Mots du Confiteor, dont l'application est fréquente dans le langage familier.
Je croyais faire opposition à l'Empire, tandis que, malheureux, je faisais obstacle à la Révolution. Je voulais embarrer le chariot d'Ezéchiel, forcer la main à celui qui règne dans les cieux et qui gouverne les républiques, comme dit Bossuet ; et c'était envers l'humanité que je me rendais sacrilège ! J'en suis puni : Mea culpa !
PROUDHON
L'Invalide russe, qui s'exalte pour la liberté de l'Italie centrale et demande l'abolition complète des traités de 1815, ne fait qu'exprimer son irritation individuelle contre la France et l'Autriche.

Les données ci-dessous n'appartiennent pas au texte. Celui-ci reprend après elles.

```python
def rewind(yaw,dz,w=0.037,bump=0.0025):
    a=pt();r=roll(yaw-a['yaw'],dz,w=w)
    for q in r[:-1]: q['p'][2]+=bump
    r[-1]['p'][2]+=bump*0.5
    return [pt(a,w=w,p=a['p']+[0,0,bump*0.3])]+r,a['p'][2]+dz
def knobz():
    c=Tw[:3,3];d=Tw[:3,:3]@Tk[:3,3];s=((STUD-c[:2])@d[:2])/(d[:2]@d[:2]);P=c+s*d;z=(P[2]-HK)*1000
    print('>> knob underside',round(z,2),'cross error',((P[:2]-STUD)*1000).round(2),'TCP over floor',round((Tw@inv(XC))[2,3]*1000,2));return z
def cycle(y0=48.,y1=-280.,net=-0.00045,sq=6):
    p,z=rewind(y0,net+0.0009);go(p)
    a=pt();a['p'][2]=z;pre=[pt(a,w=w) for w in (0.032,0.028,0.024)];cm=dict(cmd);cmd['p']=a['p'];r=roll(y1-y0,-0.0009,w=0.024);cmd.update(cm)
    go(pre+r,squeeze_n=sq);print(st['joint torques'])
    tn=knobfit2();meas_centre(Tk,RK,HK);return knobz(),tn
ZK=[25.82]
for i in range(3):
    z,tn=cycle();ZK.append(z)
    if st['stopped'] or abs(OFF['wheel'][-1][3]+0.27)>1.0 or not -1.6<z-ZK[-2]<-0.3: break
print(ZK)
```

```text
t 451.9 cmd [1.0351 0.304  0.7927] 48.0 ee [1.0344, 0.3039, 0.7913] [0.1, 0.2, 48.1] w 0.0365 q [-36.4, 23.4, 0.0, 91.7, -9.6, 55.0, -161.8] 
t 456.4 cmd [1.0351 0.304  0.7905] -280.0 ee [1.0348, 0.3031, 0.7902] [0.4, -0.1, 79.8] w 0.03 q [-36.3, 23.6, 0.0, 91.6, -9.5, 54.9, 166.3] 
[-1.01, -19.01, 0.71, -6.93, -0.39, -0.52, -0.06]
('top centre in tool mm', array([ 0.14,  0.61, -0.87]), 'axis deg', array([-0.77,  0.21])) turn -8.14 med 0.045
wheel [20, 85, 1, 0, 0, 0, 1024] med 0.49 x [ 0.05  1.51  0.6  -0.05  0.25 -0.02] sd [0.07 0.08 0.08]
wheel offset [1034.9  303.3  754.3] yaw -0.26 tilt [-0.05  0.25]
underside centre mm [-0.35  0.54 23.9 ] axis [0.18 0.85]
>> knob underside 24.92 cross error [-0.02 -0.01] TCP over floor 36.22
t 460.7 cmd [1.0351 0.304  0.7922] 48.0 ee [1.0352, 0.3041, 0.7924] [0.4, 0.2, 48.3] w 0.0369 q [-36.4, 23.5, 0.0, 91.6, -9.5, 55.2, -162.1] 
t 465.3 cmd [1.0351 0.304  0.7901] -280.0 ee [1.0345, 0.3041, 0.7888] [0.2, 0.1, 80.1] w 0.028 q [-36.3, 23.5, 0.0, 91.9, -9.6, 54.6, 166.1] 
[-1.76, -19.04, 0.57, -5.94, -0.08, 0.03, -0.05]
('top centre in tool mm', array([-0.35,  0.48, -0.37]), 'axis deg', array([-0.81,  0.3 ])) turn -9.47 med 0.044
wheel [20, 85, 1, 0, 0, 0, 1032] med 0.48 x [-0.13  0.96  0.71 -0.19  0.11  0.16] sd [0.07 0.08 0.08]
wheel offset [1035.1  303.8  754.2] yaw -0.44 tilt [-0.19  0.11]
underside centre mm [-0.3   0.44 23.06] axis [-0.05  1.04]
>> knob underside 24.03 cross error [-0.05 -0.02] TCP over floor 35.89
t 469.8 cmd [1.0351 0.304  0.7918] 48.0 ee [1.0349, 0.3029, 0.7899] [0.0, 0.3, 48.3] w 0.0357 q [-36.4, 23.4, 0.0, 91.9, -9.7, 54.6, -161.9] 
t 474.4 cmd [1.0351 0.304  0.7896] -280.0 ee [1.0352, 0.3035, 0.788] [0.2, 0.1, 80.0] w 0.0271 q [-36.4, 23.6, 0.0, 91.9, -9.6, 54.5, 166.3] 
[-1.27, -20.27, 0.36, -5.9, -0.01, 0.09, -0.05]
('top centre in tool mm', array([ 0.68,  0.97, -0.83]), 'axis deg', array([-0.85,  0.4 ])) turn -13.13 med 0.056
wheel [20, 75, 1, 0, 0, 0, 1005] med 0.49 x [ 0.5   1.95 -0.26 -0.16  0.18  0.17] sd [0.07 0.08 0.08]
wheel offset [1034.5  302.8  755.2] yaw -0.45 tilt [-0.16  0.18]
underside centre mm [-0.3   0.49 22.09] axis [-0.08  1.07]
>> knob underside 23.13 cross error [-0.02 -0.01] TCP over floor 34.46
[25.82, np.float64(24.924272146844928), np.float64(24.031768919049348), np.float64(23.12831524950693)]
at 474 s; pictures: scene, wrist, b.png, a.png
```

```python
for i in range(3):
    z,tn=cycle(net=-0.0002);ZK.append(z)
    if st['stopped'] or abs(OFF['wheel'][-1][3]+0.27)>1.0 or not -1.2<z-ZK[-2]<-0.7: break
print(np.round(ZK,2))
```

Sa doctrine pourrait même devenir très dangereuse pour la Russie, car si par hasard la question polonaise devait passer par une phase analogue à celle de la question italienne, il serait peut-être trop tard pour dire son mea culpa.
Le Siècle
Rome va tressaillir de joie. Un jeune savant, un écrivain qui lui a causé jadis quelques ennuis, et que, pour ce fait, elle a mis à l'index, M. Ernest Renan, prononce aujourd'hui son amende honorable, et afin de rendre sa conversion plus éclatante, pour que son mea culpa ait plus de retentissement, il se sert de l'organe du Journal des Débats.
L. JOURDAN

MEDIO DE FONTE LEPORUM
De la source même des grâces, des plaisirs (LUCRÈCE, Poème de la nature, liv. IV, v. 1126).
...Medio de fonte leporum
Surgit amari aliquid, quod in ipsis floribus angat.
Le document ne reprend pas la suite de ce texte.